Gravimetric analysis

Advantages

Accurate and precise (given a modern weighing balance)
Absolute method (involved direct measurements without the need for calibration)
Relatively inexpensive
It allows for little room of instrumental error

Disadvantages

Time consuming
Analysis of a single element or compound at a time.
Methods are often convoluted and a slight misstep in a procedure can often mean disaster for the analysis

Volumetric Analysis

Advantages

It is generally cheap, requiring little in the way of equipment.
Level of skill required is minimal.
Rapid.
Results are immediately available.

Disadvantages

Destructive method (cannot obtain the analyte after the reaction).
Large volumes normally required.
Reactions have to be done in the liquid phase.
Limited accuracy.

(c) During mixing of an active ingredient in powder form with other ingredients, also in powder form, samples were taken from the top (labelled Top Sample) and bottom(labelled Bottom Sample) of the mixer and analysed several times for active ingredient
Six replicate analysis were carried out on each sample and the results were statistically analysed to determine whether or not the mix could be considered homogeneous at the 95% confidence level:

Top 8.54; 8.66; 8.84; 8.92; 8.59; and 8.51 mg per gm
Bottom 8.92; 9.00; 8.86; 8.75; 9.06 and 8.84 mg per gm

(i) State the null hypothesis (2 marks)

There is no significant difference between the concentration of the analyte in the top layer and the concentration of the analyte in the bottom layer. Any difference between these two samples is due to random error and not due to determinate error or the mix not being homogenous.

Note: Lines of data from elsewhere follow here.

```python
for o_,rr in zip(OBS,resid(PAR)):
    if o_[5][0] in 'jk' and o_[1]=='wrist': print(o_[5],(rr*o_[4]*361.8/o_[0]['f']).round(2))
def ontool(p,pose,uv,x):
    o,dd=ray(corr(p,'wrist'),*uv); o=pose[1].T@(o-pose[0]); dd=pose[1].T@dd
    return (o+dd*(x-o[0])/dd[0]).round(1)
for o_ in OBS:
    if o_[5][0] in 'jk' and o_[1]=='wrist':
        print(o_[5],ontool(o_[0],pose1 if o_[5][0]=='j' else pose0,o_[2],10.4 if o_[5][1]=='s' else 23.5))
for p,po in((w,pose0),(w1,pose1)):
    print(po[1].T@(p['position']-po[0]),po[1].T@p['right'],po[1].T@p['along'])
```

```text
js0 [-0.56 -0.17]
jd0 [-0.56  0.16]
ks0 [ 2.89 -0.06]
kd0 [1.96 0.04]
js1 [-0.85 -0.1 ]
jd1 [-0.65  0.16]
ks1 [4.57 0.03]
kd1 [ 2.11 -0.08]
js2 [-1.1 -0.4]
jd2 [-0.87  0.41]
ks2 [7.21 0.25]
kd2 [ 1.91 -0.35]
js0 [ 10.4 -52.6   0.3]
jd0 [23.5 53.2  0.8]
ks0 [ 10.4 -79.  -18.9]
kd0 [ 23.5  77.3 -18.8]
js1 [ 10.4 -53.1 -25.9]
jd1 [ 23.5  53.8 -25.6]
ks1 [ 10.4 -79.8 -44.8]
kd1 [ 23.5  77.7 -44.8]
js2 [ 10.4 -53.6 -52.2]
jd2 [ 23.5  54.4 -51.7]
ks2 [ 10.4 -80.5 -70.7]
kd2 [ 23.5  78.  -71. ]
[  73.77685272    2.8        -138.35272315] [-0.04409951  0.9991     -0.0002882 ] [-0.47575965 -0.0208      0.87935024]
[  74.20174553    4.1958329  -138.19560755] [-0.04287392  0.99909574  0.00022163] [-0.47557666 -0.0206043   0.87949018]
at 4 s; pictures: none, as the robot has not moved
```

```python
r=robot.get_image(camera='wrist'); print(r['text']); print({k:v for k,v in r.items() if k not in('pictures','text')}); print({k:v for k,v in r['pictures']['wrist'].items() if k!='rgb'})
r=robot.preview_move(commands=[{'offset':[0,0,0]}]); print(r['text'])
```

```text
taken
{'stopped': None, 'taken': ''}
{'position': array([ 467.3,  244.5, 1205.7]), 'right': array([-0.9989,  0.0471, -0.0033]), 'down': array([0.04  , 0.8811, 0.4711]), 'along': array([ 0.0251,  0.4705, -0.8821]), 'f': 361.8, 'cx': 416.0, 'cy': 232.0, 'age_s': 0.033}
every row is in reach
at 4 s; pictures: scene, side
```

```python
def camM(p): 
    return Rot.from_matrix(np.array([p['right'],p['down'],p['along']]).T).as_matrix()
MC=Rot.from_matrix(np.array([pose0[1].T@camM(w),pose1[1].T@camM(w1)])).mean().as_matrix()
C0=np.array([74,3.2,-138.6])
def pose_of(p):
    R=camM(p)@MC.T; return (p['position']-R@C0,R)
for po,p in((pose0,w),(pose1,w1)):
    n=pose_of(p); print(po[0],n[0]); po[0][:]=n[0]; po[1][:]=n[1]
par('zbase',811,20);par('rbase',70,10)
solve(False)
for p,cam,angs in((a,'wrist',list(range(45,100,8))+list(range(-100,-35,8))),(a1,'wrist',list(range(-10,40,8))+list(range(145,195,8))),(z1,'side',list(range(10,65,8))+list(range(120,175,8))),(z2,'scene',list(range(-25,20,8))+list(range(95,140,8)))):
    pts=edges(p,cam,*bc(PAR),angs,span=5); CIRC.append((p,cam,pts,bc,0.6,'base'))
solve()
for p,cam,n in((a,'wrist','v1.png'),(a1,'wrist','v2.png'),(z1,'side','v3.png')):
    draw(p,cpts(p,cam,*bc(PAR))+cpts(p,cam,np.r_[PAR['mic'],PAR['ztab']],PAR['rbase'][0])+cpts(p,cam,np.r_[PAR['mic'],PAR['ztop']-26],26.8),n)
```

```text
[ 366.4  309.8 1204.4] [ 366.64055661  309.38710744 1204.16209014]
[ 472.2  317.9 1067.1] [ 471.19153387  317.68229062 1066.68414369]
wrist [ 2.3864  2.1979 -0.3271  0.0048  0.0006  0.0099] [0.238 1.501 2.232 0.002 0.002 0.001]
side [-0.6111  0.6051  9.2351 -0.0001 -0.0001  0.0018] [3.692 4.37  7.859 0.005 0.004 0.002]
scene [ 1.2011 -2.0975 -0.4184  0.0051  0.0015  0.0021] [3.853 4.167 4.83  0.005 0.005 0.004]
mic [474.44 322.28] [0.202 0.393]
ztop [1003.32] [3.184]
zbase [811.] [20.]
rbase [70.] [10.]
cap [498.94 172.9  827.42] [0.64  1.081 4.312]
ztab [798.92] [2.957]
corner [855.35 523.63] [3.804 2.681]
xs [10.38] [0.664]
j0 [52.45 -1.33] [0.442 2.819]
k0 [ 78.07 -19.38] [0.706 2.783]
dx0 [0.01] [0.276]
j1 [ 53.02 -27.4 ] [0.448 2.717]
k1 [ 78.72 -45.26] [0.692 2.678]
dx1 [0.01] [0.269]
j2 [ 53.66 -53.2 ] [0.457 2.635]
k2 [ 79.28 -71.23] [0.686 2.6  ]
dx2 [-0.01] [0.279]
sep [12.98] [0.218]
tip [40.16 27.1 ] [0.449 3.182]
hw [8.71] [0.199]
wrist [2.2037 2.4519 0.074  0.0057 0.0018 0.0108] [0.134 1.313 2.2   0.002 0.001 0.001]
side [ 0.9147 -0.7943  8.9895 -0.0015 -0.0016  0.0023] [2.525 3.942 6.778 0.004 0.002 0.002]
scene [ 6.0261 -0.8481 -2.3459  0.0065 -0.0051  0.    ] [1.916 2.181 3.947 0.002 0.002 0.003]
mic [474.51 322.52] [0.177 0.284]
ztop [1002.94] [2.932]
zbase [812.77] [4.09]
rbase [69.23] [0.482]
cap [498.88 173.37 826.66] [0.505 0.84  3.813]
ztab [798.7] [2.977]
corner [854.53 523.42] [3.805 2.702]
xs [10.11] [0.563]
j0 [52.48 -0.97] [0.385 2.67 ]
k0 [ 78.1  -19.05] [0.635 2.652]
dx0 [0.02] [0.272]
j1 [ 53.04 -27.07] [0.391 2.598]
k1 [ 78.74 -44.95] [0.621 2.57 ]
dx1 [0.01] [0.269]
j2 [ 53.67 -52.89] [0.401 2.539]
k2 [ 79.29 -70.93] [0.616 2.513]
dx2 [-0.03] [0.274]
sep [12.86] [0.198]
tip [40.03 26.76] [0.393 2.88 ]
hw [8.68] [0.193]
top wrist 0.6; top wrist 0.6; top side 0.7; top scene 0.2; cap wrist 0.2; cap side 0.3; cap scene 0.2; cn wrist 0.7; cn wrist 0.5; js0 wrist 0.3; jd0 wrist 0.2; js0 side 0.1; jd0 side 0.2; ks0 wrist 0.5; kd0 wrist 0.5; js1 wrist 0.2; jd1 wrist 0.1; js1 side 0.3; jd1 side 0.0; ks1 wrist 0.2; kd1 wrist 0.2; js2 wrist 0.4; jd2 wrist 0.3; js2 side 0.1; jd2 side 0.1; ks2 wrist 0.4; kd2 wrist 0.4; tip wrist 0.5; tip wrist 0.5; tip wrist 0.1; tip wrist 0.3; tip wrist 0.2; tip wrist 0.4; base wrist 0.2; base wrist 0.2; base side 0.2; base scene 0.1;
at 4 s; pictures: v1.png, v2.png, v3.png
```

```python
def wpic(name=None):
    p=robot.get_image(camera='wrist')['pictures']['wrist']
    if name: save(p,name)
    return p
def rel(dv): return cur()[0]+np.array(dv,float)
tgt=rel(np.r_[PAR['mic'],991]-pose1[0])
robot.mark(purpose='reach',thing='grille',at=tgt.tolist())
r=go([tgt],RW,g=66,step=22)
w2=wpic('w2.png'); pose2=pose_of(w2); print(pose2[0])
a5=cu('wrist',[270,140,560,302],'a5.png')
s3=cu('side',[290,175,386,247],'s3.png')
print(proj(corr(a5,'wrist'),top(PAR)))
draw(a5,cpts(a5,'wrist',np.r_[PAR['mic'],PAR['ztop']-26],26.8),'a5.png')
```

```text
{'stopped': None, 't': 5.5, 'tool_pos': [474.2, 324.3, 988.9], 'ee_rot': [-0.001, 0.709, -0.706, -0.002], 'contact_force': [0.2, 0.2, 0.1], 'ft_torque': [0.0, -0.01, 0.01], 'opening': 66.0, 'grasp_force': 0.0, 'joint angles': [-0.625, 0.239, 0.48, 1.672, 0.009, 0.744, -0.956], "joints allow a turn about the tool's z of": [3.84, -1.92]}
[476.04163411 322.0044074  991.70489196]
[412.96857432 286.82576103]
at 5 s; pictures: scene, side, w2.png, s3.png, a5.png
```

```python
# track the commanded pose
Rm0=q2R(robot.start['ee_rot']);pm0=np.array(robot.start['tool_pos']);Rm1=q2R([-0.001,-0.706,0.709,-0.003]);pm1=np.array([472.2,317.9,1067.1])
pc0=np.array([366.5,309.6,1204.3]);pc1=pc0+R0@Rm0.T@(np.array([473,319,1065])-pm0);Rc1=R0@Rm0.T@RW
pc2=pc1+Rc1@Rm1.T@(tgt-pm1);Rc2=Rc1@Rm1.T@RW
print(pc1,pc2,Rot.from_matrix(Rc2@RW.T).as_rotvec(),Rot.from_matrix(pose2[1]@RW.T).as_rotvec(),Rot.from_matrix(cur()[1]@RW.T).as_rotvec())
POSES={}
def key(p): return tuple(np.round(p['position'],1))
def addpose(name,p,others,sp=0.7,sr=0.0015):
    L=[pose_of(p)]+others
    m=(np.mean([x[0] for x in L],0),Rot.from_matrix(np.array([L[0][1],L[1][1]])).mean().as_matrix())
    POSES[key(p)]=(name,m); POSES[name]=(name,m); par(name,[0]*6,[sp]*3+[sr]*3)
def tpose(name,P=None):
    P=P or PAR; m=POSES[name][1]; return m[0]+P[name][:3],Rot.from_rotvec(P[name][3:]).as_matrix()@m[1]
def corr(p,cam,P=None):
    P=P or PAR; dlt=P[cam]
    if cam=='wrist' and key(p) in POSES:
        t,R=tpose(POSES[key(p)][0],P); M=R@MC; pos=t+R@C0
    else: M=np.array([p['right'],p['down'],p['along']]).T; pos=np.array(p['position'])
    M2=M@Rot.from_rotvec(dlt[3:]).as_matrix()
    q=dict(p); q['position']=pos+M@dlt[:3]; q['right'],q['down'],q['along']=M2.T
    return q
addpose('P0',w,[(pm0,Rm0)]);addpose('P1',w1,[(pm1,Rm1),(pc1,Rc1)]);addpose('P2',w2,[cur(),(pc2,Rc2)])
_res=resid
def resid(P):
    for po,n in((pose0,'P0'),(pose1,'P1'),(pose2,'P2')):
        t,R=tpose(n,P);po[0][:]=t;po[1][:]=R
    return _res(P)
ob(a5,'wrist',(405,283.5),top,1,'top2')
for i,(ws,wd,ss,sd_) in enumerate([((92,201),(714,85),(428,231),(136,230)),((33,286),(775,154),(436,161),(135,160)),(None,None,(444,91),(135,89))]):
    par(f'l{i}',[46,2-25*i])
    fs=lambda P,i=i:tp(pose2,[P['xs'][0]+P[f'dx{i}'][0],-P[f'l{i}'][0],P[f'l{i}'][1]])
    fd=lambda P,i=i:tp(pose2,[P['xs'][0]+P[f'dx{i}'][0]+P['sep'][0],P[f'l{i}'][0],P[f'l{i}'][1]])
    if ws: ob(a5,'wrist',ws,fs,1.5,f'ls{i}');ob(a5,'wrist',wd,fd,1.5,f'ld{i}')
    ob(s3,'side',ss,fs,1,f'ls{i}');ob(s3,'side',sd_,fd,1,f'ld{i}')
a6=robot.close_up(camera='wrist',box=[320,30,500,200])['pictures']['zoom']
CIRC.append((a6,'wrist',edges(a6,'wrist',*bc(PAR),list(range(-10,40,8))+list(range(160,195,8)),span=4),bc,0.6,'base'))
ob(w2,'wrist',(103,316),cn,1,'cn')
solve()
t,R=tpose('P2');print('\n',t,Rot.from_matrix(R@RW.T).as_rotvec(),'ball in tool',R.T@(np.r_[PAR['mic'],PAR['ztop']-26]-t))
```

(ii) Can the mix be considered as homogeneous at the 95% confidence level? (8 marks)

T-test is used as it is used to determine whether there is a significant difference between two groups.

$spooled=\sqrt{\frac{\sum x_{1}^{2}-\frac{(\sum x_{1})^2}{n_{1}}+\sum x_{2}^{2}-\frac{(\sum x_{2})^2}{n_{2}}}{n_{1}+{n_{2}}-2}}$

The data needed for the t-test can be seen in the below table.

	x1	x2	x1*x1	x2*x2
	8.54	8.92	72.9316	79.5664
	8.66	9.00	74.9956	81.00
	8.84	8.86	78.1456	78.4996
	8.92	8.75	79.5664	76.5625
	8.59	9.06	737881	82.0836
	8.51	8.84	72.4201	78.1456
Total	52.06	53.43	451.8474	475.8577

$spooled=\sqrt{\frac{451.847-\frac{52.06^2}{6}+475.8577-\frac{(53.43)^2}{6}}{10}}=0.1426$

The difference in the two means is:

$\overline{x}_1-\overline{x}_2=8.677-8.905=-0.22833$

The degrees of freedom in this question is 12-2, or 10. The t-value associated with 10 degrees of freedom at 95% confidence level is: 2.228

$\overline{x}_1-\overline{x}_2=t.spooled.\sqrt{\frac{N_1+N_2}{N_1.N_2}}$

$t.spooled.\sqrt{\frac{N_1+N_2}{N_1.N_2}}=2.228*0.1426*\sqrt{\frac{6+6}{36}}=0.1834$

Since $\overline{x}_1-\overline{x}_2> t.spooled.\sqrt{\frac{N_1+N_2}{N_1.N_2}}$ then the null hypothesis becomes invalid, showing that the mix is not homogenous.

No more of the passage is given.